Malcolm Fleming’s grandson, Sir Robert Fleming conferred on Kirkintilloch a chaplaincy and endowed the same with ten merklands of the lands of Auchinreoch and other endowments. (A merkland was ground of the annual value of one merk, a merk being an old Scottish silver coin valued at 13 pence and one third of a penny sterling). 

The Flemings were made Earls of Wigton by James The First in 1606 and Mary Fleming of that ilk was one of Queen Mary’s Four Maries (See Walter Scott’s “The Abbot”). 

A King’s Guardian

When James the First was murdered in 1437 his son was only 6 years of age and Sir Alexander Livingston, Laird of Kilsyth and Auchinreoch, was put in charge of the young King. Livingston was most unpopular and the country was in rebellion against him. 

The King’s Troops appeared at Auchinreoch and took five Livingstons prisoners, Alexander and Robert being hanged and beheaded at Edinburgh and their estates forfeited. 

Duels and Murders

On the haugh below Auchinreoch in 1565 one, James Kincaid, was murdered by the Stirlings, several duels were fought and several murders are said to have taken place, with the result that the house was said to be haunted and the local people would not pass the place even by the roadway at night. 

Galbraith of Killearn and Balmore got Auchinreoch but the Kincaids were again owners in 1594. 

The old Castle of Auchinreoch is believed to have been destroyed between 1715 and 1720. 

In 1730 the McDowals of Castle Semple and Garthland were proprietors and built the Mansionhouse (now in ruins) on the site of the old Castle. 

The estate again passed back before long to the Galbraiths who parted with it to one, Buchanan, an ancestor of the Duke of Montrose.
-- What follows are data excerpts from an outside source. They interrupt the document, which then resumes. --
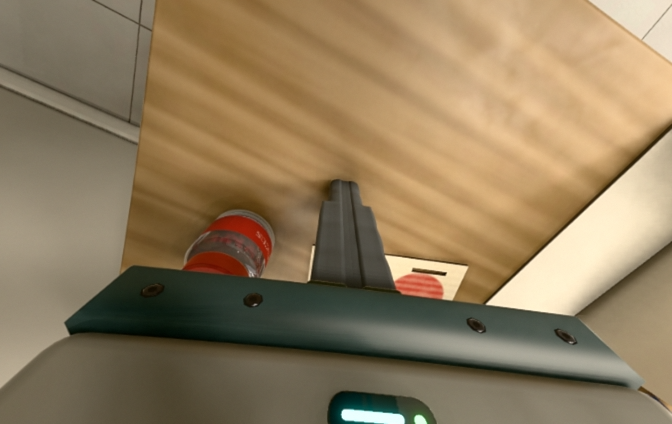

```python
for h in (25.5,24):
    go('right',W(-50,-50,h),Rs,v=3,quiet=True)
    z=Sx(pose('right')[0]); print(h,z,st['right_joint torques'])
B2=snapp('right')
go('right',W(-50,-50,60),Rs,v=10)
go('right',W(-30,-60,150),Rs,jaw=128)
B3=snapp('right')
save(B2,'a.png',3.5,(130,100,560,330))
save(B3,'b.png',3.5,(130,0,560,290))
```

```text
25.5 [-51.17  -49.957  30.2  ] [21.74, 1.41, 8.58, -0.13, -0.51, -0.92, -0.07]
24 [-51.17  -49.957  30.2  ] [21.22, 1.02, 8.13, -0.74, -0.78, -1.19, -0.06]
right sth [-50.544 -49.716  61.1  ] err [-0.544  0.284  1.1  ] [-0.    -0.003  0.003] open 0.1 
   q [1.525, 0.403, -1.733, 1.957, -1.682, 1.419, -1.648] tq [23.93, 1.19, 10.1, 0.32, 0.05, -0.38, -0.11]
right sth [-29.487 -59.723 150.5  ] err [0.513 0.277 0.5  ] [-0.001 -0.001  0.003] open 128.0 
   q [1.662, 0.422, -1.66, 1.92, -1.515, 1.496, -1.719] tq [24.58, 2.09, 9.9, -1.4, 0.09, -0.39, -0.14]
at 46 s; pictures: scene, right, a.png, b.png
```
A descendant of this Buchanan married the heiress of the Galbraiths and became Laird of Auchinreoch and enlarged the house and built Woodburn House, where he lived and died in 1823.

A son of James Gray, Boghead Farm, Lenzie, in 1795 came to Kierhill and his descendants are still in the neighbourhood. 
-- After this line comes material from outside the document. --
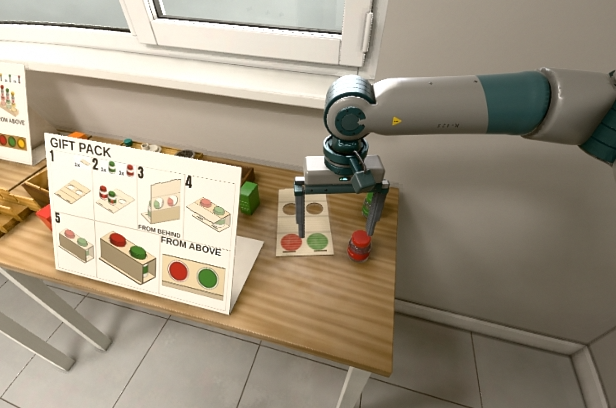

A forced marriage and a tragic death 

In the early years of the 19th century there was an undoubted tragedy in Auchinreoch House, which is said to have been the cause of its being vacated by Laird Buchanan. That Laird’s daughter was being forced into marriage and on her wedding day she was found poisoned in her wedding gown in the house, as the bridegroom arrived for the wedding and, for years after, her white robed figure was seen in the gloaming and at nights, haunting the place. The Laird cut down all the trees in front and around the house but still the spectre was seen and the Laird vacated the house. 
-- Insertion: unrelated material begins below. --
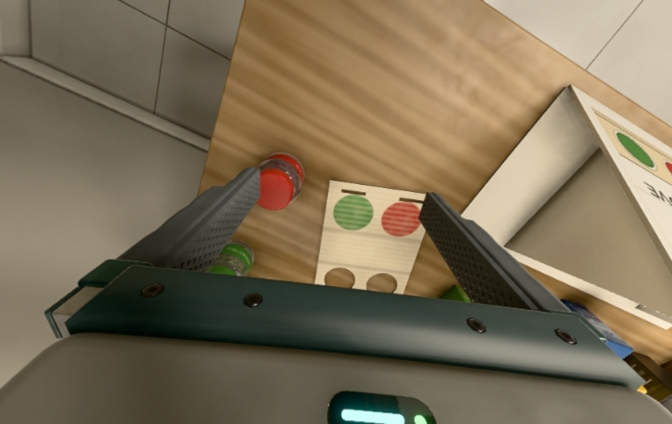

A Paddock, a fine garden and an Orchard

When Buchanan went to Woodburn House he sold Auchinreoch Mansion to a James Innes, or MacInnes, who acquired the whole of Auchinreoch on Buchanan’s death. Innes is believed to have been a Master Bottleblower, having works in this country and abroad and to have amassed a considerable fortune. He was a keen sportsman and had the ground around the house levelled and the old moat which surrounded part of the old Castle filled up. A Paddock and Course for training horses were laid out and a fine garden and orchard, there being still one apple tree left. Beside this apple tree there is a large and deep well, now covered over, no trace of it to be seen. 

A Warhorse’s grave, and a Pony called Bobbie

On the death of Mr. Innes, his daughter, Lady Gordon, became the proprietrix. Her Husband, The Honourable Huntly Gordon, was a noted soldier and saw much service in the Soudan, Egypt, South Africa and the Great War. He died a few years ago. His charger, Rupert, which carried him throughout the War in the Soudan and which in its old age was pensioned and tended at Auchinreoch till it died, is buried along with Lady Gordon’s pet pony, Bobbie, on a mound in front of the Mansionhouse and an inscribed stone marks the spot. On the death of James Innes, the Mansion was left to go to ruin. 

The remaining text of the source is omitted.